Information
Specialist Notes
The philosophical and poetic treatise in the vernacular is placed at the crossroads between the youthful poetic experiences of Dante, which achieve results of notable formal refinement and content complexity, and the compositional phase characterized by reflection on human events, in their historical-political articulation and in their otherworldly meaning. In addition to the poetic apprenticeship of the Florentine years, a further premise for the conception of the Convivio is represented by the forced abandonment of civil commitment in favor of the city of Florence and the expulsion into exile which strengthens the poet's desire for intellectual affirmation. The editio princeps was instead published when interest in the work reached its highest moment in late fifteenth-century Florence.
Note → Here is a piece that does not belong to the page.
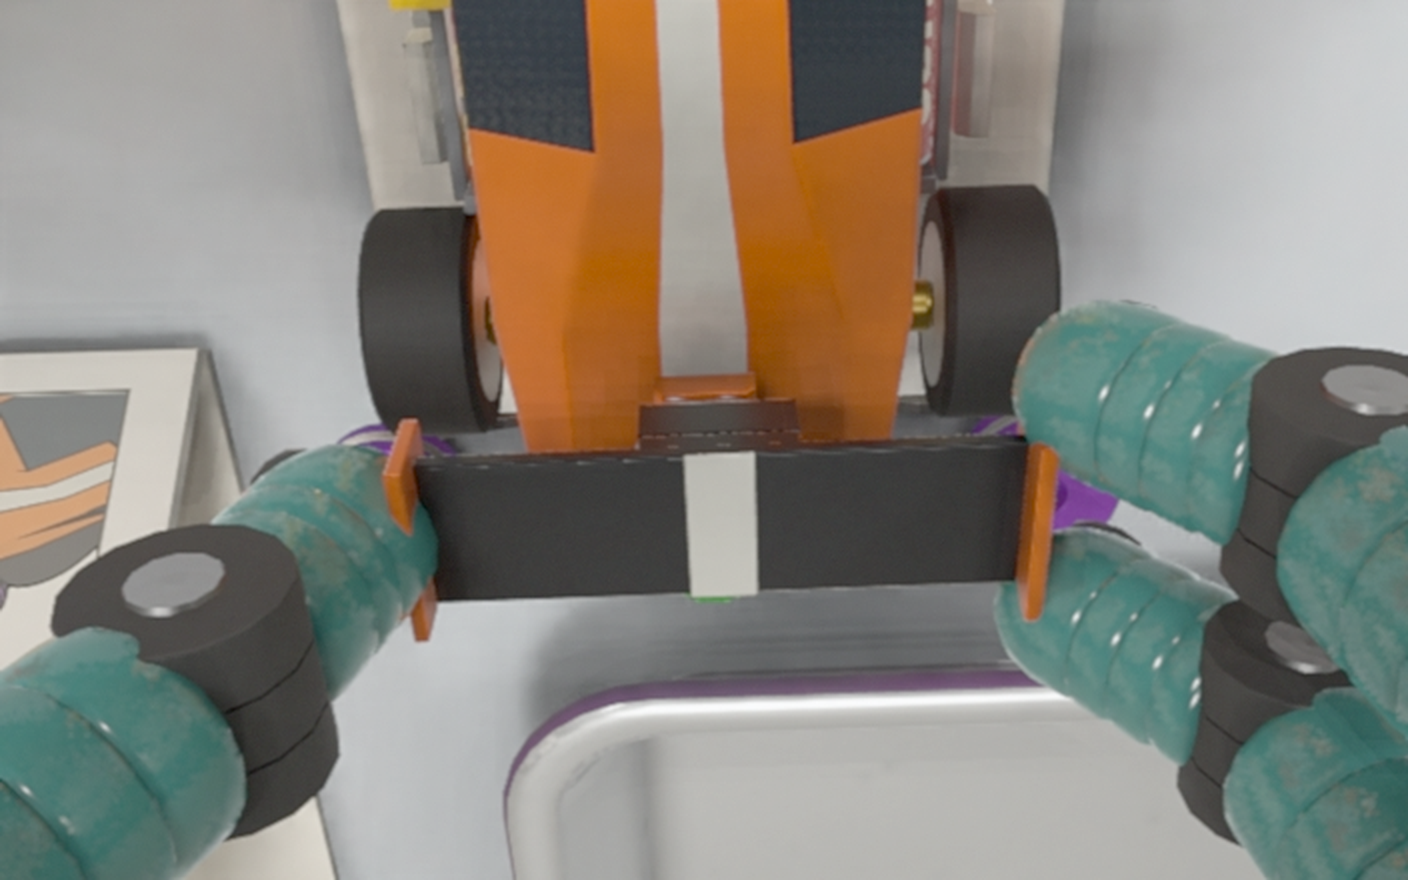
The treatise, although unfinished and abandoned by the author, is in fact part of the revival of the lyrical Dante presented as a poet-theologian, according to the interpretation of Marsilio Ficino, and the work also lends itself to the nationalistic instances of exaltation of the Medici lordship, evident also in the prologue of the Commentary on Landino's Comedy, also notable for its apologetic and propagandistic aspects. This revaluation of the Convivio took shape in September 1490 in the editio princeps of the treatise, printed in Florence by Francesco Bonaccorsi: it was a relatively early first edition if we consider that the princeps of Dante's Rime dates back to 1518 (Venice, Guglielmo Cerreto ), that of the Monarchy in 1559 (Basel, Giovanni Oporino), while we must wait until 1576 for the Vita Nova (Florence, Bartolomeo Sermatelli) and until 1577 for the De vulgari eloquentia (Paris, Jean Corbon), already published in Vicenza, in 1529, only in the translation of Trissino.
Goff D36; HC 5954; IGI 367; Pr 6309; BMC VI 673; BSB Ink D-12; GW 7973.